License: MIT + file LICENSE
Encoding: UTF-8
LazyData: true
RoxygenNote: 6.1.1
Suggests: 
    testthat (>= 2.1.0)
Imports: 
    ggplot2

The two lines at the bottom tell us that our package uses functions in ggplot2. There are three main types of dependencies2. Imports is the most common. This means that we use functions from these packages and they must be installed when our package is installed. The next most common is Suggests. These are packages that we use in developing our package (such as testthat which is already listed here) or packages that provide some additional, optional functionality. Suggested packages aren’t usually installed so we need to do a check before we use them. The output of usethis::use_package() will give you an example if you add a suggested package. The third type of dependency is Depends. If you depend on a package it will be loaded whenever your package is loaded. Depends shouldn’t usually be used unless your package closely complements another package. An example of when Depends is necessary is if you package mainly operates on an object defined by another package.

Should you use a dependency?

Deciding which packages (and how many) to depend on is a difficult and philosophical choice. Using functions from other packages can save you time and effort in development but it might make it more difficult to maintain your package. Some things you might want to consider before depending on a package are:

  • How much of the functionality of the package do you want to use?
  • Could you easily reproduce that functionality?
  • How well maintained is the package?
  • How often is it updated? Packages that change a lot are more likely to break your code.
  • How many dependencies of it’s own does that package have?
  • Are you users likely to have the package installed already?

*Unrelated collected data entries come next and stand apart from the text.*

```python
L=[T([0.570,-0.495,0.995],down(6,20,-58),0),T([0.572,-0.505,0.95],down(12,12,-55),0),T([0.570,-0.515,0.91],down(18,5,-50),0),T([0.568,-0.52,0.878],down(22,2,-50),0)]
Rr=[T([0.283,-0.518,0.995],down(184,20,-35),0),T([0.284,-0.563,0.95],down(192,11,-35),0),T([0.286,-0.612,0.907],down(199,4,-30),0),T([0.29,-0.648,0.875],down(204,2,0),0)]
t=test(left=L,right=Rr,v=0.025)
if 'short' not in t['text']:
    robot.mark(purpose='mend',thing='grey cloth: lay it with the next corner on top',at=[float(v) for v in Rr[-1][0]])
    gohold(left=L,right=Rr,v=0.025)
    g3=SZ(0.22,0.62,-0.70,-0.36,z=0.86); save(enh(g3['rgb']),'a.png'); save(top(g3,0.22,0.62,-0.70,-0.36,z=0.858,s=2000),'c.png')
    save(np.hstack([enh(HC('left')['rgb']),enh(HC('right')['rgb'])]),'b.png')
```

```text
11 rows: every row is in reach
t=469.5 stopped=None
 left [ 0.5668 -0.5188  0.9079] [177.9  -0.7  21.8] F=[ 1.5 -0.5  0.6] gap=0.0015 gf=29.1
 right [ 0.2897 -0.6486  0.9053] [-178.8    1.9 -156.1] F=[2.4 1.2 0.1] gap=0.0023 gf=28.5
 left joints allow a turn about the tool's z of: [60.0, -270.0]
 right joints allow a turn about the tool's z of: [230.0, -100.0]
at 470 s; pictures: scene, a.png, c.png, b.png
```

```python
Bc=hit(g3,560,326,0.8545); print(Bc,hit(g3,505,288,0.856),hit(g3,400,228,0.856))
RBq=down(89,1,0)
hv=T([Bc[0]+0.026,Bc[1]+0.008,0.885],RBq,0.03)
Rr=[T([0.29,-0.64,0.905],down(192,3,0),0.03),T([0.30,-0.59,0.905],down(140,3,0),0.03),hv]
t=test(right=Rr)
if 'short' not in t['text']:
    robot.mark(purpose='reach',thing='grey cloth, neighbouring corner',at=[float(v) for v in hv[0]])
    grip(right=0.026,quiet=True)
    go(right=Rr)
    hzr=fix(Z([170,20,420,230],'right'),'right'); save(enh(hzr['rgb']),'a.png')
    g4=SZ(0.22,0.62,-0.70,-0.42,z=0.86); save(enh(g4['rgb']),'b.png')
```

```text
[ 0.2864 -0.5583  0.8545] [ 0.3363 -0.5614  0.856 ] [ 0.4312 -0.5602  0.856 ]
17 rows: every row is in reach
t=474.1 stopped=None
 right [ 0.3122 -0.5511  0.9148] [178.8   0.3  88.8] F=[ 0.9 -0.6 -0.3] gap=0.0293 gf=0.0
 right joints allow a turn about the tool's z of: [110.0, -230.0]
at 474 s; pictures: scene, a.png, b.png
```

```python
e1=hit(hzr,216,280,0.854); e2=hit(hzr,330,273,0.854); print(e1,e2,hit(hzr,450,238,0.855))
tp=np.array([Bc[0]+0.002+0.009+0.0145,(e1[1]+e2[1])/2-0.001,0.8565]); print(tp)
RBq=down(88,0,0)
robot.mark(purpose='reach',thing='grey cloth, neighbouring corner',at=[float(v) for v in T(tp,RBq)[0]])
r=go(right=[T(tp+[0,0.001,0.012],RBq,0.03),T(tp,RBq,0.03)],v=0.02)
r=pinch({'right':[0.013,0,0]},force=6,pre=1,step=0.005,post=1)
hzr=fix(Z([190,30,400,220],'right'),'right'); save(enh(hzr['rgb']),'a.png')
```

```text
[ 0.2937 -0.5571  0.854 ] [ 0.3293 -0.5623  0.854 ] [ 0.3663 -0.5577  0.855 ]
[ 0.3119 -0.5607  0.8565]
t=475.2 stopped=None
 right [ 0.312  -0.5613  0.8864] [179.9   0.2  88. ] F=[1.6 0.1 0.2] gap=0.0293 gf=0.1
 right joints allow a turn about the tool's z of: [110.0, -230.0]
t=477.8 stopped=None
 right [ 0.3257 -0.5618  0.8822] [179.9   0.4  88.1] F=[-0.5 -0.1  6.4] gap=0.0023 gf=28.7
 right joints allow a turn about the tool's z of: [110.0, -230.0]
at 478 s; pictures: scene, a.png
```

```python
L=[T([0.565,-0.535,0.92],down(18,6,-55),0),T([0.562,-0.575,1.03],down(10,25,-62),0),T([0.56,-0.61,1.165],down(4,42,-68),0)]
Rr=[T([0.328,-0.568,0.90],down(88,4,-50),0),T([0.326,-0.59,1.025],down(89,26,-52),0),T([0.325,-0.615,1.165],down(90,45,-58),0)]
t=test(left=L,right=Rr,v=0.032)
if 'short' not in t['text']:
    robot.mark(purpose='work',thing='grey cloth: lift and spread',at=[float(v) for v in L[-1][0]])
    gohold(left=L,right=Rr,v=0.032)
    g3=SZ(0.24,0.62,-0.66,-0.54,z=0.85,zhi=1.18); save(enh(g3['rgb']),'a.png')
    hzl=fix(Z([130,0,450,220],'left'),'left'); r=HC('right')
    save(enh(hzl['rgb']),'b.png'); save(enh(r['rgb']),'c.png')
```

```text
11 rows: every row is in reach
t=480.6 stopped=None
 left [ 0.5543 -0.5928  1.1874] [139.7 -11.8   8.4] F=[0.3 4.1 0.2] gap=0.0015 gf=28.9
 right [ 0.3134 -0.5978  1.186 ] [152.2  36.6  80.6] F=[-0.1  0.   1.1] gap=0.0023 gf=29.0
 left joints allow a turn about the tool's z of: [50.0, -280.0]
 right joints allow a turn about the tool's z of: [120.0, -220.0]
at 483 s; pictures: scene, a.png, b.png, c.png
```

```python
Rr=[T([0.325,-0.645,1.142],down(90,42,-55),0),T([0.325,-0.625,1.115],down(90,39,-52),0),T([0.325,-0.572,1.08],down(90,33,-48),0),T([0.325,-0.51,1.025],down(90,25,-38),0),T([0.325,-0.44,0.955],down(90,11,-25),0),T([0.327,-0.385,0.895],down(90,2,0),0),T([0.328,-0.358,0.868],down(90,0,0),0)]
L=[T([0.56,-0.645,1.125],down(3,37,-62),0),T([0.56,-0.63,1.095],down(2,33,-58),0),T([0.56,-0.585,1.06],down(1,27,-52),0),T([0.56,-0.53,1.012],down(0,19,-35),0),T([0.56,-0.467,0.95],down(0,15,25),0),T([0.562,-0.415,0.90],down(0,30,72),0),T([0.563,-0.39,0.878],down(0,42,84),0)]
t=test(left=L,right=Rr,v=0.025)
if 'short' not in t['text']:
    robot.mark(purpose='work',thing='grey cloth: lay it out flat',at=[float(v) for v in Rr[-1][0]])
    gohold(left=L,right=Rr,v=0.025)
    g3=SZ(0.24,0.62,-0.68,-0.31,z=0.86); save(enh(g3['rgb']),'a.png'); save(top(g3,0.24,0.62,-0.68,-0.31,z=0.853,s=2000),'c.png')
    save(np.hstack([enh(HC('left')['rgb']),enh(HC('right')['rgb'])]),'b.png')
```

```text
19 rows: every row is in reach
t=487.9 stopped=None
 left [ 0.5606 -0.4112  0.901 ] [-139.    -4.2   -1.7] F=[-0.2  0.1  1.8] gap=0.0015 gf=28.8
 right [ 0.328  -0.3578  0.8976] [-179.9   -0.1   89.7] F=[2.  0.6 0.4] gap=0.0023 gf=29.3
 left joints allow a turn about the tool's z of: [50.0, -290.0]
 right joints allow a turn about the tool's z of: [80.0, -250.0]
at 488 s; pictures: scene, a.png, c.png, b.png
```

Packages like ggplot2 are good choices for dependencies because they are well maintained, don’t change too often, are commonly used and perform a single task so you are likely to use many of the functions.

Hopefully now that we have imported ggplot2 we should pass the checks.

-- R CMD check results ------------------------------------------ mypkg 0.0.0.9000 ----
Duration: 16.4s

> checking R code for possible problems ... NOTE
  plot_colours: no visible binding for global variable '.data'
  Undefined global functions or variables:
    .data

0 errors √ | 0 warnings √ | 1 note x

Success! Now all that’s left is that pesky note. Visualisation functions are probably some of the most common functions in packages but there are some tricks to programming with ggplot2. The details are outside the scope of this workshop but if you are interested see the “Using ggplot2 in packages” vignette https://ggplot2.tidyverse.org/dev/articles/ggplot2-in-packages.html.

To solve our problem we need to import the rlang package.

✔ Adding 'rlang' to Imports field in DESCRIPTION
● Refer to functions with `rlang::fun()`

Writing rlang::.data wouldn’t be very attractive or readable3. When we want to use a function in another package with :: we need to exlicitly import it. Just like when we exported our functions we do this using a Roxygen comment.

When we use devtools::document() this comment will be read and a note placed in the NAMESPACE file, just like for @export.

# Generated by roxygen2: do not edit by hand

export(make_shades)
export(plot_colours)
importFrom(rlang,.data)

Those two steps should fix our note.

-- R CMD check results ------------------------------------------ mypkg 0.0.0.9000 ----
Duration: 16.8s

0 errors √ | 0 warnings √ | 0 notes √

If we used rlang::.data in multiple functions in our pacakge it might make sense to only import it once. It doesn’t matter where we put the @importFrom line (or how many times) it will still be added to NAMESPACE. This means we can put all import in a central location. The advantage of this is that they only appear once and are all in one place but it makes it harder to know which of our functions have which imports and remove them if they are no longer needed. Which approach you take is up to you.

We should write some tests for this function as well but we will leave that as an exercise for you to try later.


  1. There is a fourth kind (Enhances) but that is almost never used.

  2. Also for technical reasons it won’t work in this case.